Hello, not sure if this is the best place to seek answers but this forum popped up as an option when searching the net for info about Quatre Gain Cell Series Amplifiers. Want to know how to approach powering them up for the first time in probably 6-10 years. One is a DG250C and the other a GC500 the internals in both look fairly clean although showing signs of possible repairs or up-grades... etc, and both look like fairly substantial pieces of gear with one (GC500) having the most enormous power transformer I’ve ever seen on any piece of music gear to date period. A friend of mine got them out of a storage room in a club where they were once used as the house dance pa system and I don’t even know if they work or not. Given the nature of the situation it would seem reckless to simply load the speaker out’s and just plug it into the wall due to the size of the capacitors and the adjacent delicate looking pc boards with small chips standing off the board.

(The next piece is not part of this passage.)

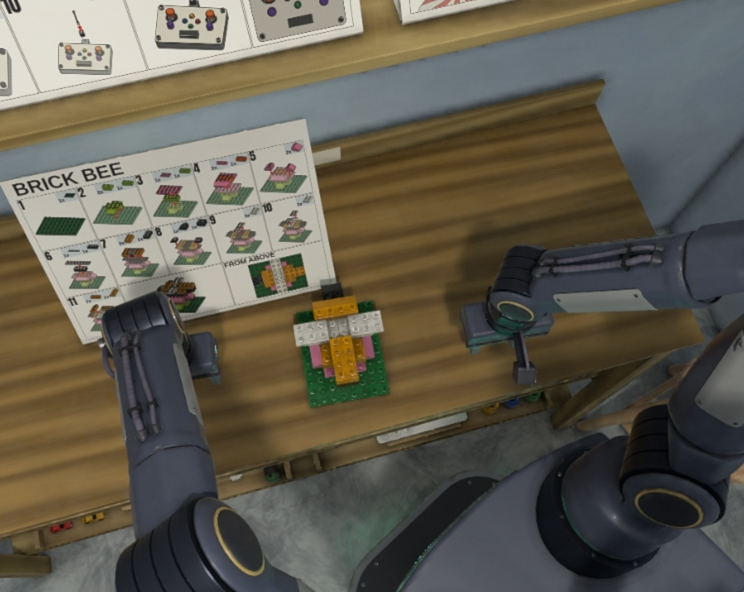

I’m hoping that I could use these (or one of them) for an alternative s-state system in my home as I do enjoy the clarity and POWER of a good s-state amp as an alternative to several tube amp sound systems that I currently own and rotate periodically. I had to sell my last good s-state power amp about a year ago due to relocation cost and I miss it. It was a JBL/Urei 6260 power amp and I used it mostly to power my Altec Valencia’s that also had to go about a year prior. Anyway… enough sob story telling. Any advice on these amps? Things I should know? Like, how to control the levels as there aren’t any on the amps themselves?? And the safest way to test power them up would be greatly appreciated. Again i have 2 amplifiers… Quatre Gain Cell Series DG250C QMI and GC500 QMI.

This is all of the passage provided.